The AFL-CIO Building and Construction Trades Dept. has added a sixth national standing committee. After two years in development, the Committee of Women in the Trades will join standing committees on apprenticeship, organizing, project labor agreements, health and safety and the general presidents. BCTD President Edward C. Sullivan announced formation of the panel at BCTD’s annual legislative conference in Washington, D.C., last month.

"It’s a great turning point; it’s historic," says Lauren Sugerman, president of Chicago Women in Trades and a founding member of the new standing committee.

Nancy Gentile, the painters’ union coordinator for academic affairs, co-chairs the committee with BCTD Secretary-Treasurer Joe Maloney. "We want to demonstrate that women’s issues are union issues.

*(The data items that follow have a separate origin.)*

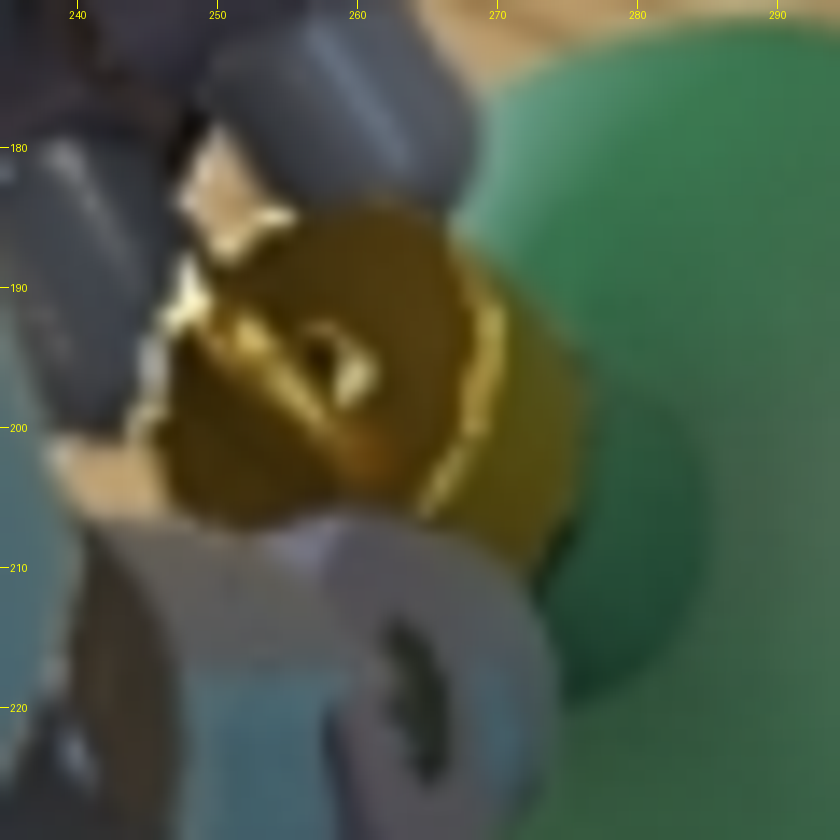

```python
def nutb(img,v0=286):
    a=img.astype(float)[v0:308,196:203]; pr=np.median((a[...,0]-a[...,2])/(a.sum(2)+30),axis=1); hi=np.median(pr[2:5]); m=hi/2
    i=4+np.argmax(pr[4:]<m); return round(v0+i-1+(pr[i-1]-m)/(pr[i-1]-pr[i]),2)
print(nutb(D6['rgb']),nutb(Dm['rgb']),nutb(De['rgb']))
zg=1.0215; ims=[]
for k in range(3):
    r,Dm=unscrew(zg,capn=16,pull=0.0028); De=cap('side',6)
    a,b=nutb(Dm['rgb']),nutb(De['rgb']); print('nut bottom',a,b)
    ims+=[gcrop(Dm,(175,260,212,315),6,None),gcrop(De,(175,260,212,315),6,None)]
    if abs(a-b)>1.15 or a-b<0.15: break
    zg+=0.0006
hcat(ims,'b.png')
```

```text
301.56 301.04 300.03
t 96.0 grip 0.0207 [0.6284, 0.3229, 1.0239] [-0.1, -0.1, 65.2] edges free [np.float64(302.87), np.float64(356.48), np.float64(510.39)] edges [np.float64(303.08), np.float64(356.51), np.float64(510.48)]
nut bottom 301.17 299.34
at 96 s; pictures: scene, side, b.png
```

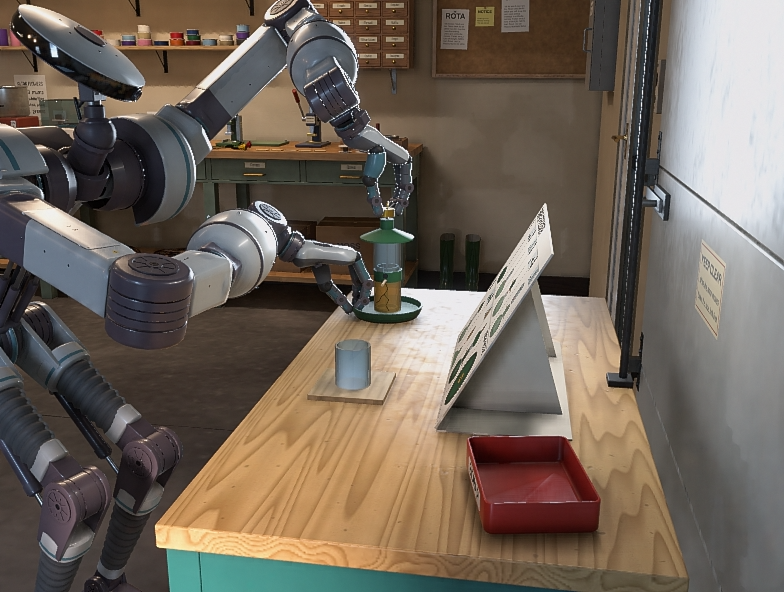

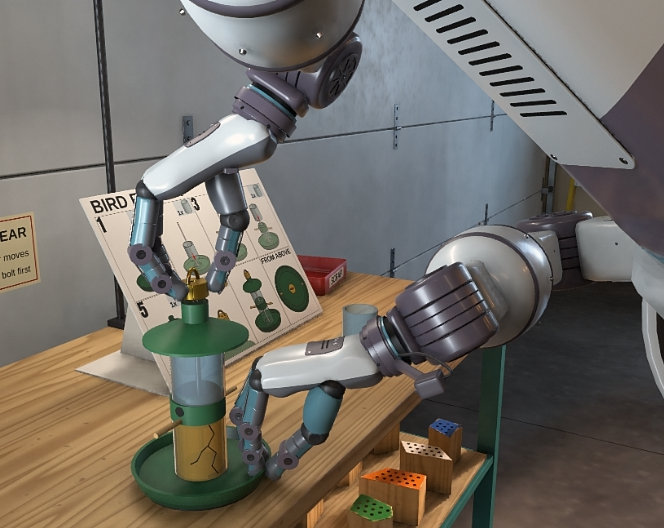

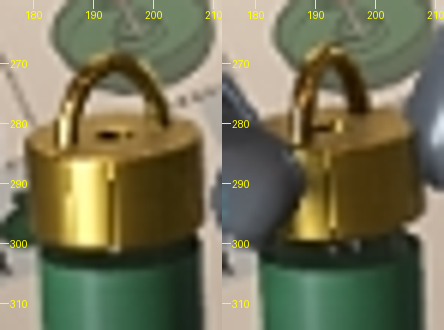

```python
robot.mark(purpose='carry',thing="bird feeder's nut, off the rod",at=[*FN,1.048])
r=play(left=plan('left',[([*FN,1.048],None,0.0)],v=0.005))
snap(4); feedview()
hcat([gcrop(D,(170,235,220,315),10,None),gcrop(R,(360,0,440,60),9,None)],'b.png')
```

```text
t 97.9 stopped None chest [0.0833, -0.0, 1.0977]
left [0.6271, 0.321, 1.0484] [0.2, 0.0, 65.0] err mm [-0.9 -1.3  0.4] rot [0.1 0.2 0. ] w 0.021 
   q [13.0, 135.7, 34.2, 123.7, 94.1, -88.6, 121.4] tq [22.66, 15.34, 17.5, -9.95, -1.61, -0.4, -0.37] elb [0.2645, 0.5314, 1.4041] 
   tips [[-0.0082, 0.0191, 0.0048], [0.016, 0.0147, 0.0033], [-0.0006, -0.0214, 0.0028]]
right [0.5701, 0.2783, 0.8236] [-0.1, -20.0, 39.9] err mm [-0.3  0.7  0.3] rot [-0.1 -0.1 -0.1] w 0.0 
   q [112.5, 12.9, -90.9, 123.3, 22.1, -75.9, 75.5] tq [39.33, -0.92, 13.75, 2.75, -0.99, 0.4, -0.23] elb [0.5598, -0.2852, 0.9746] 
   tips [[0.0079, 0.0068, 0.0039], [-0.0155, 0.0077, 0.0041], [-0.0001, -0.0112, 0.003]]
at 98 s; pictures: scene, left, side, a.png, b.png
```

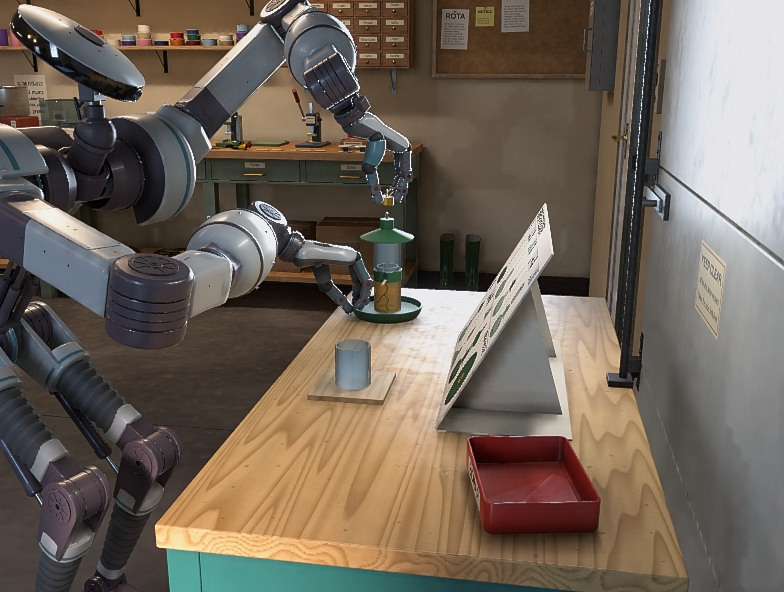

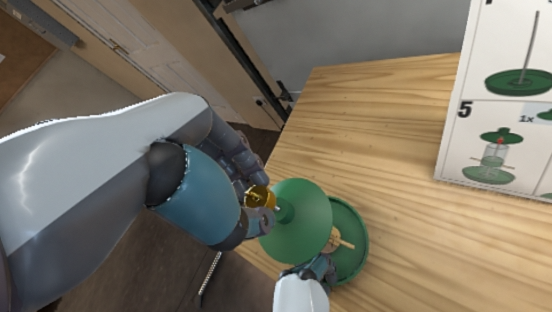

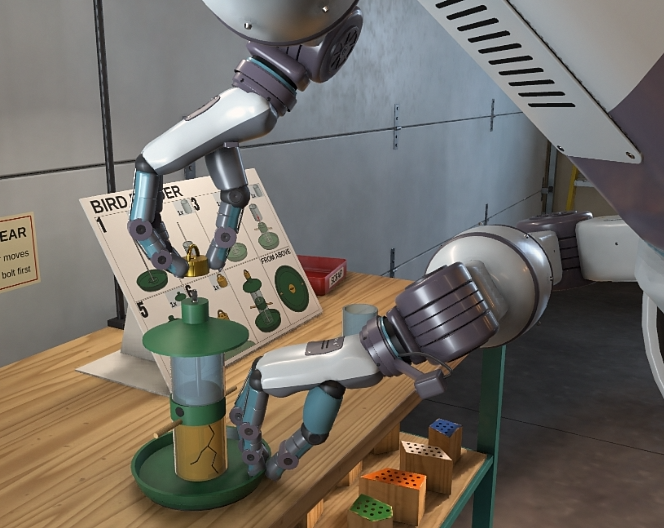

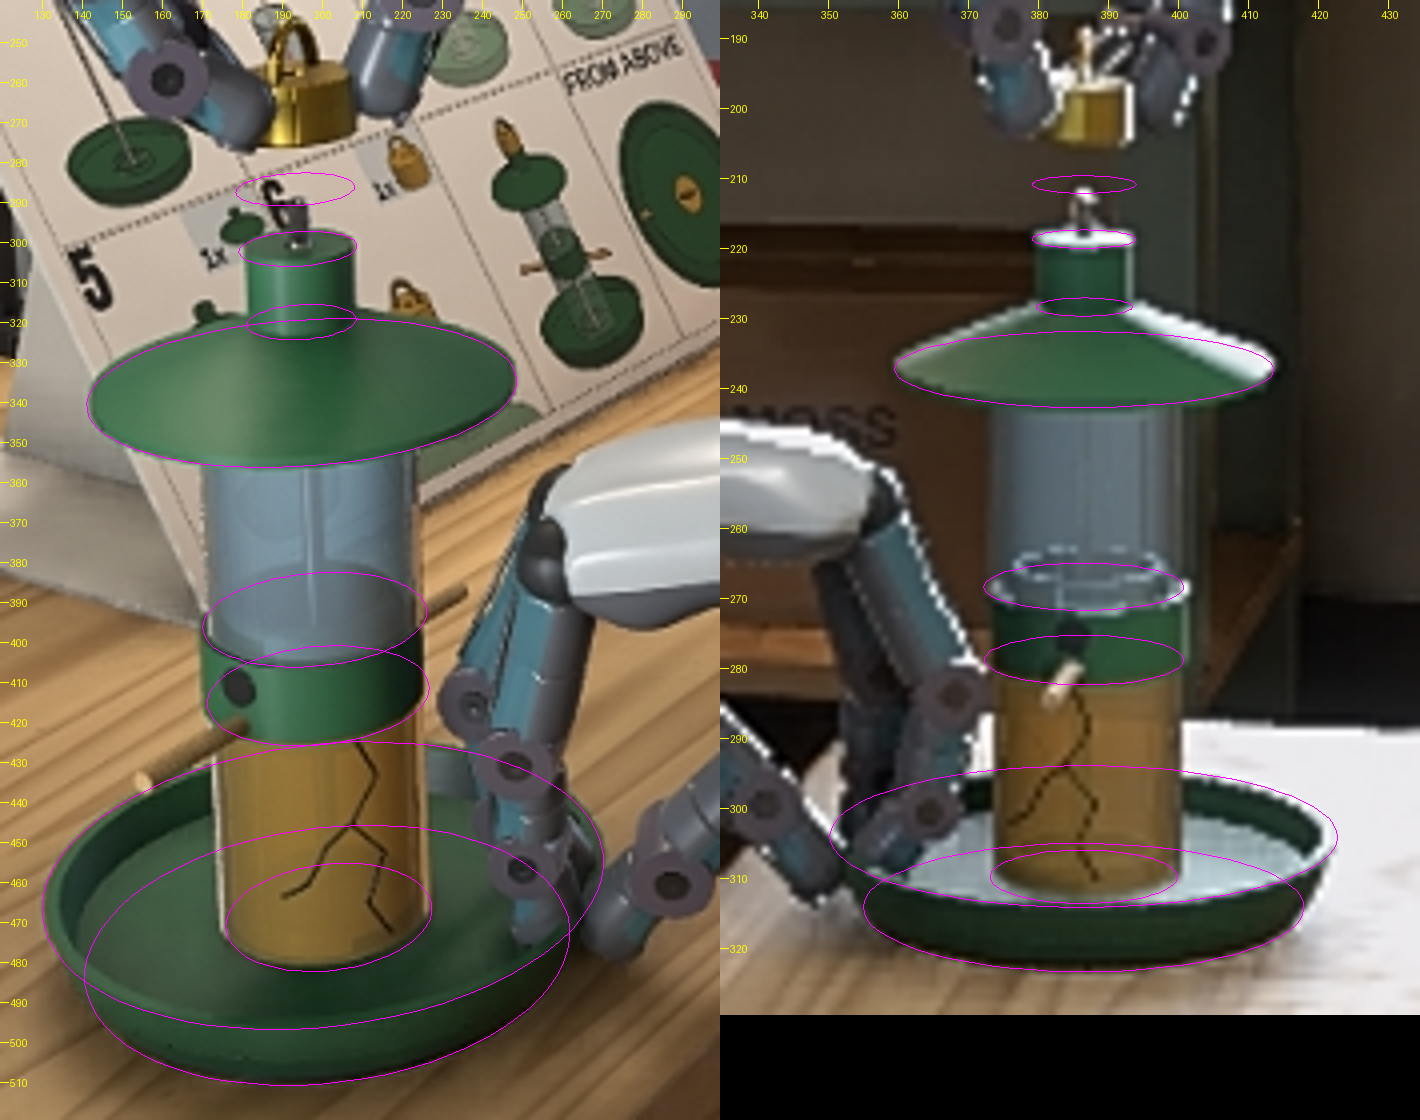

They are building trades issues. They are contractor issues," says Gentile. Panel members, representing all 15 construction crafts, hope the efforts will boost recruitment and retention of women in the trades.

One of the committee’s initial efforts will be to focus on leadership advancement for women. "People don’t just walk into leadership roles," says Sugerman. "They are groomed and mentored." The committee can institutionalize this nationally and serve as a model for the regional and state levels, she adds.

Gentile says that most women enter the trades through apprenticeships. The panel wants to increase resources for these women, particularly if one should be the only woman in a program. Other goals include finding strategies to address concerns about sexual harassment and the lack of separate sanitary facilities on a jobsite.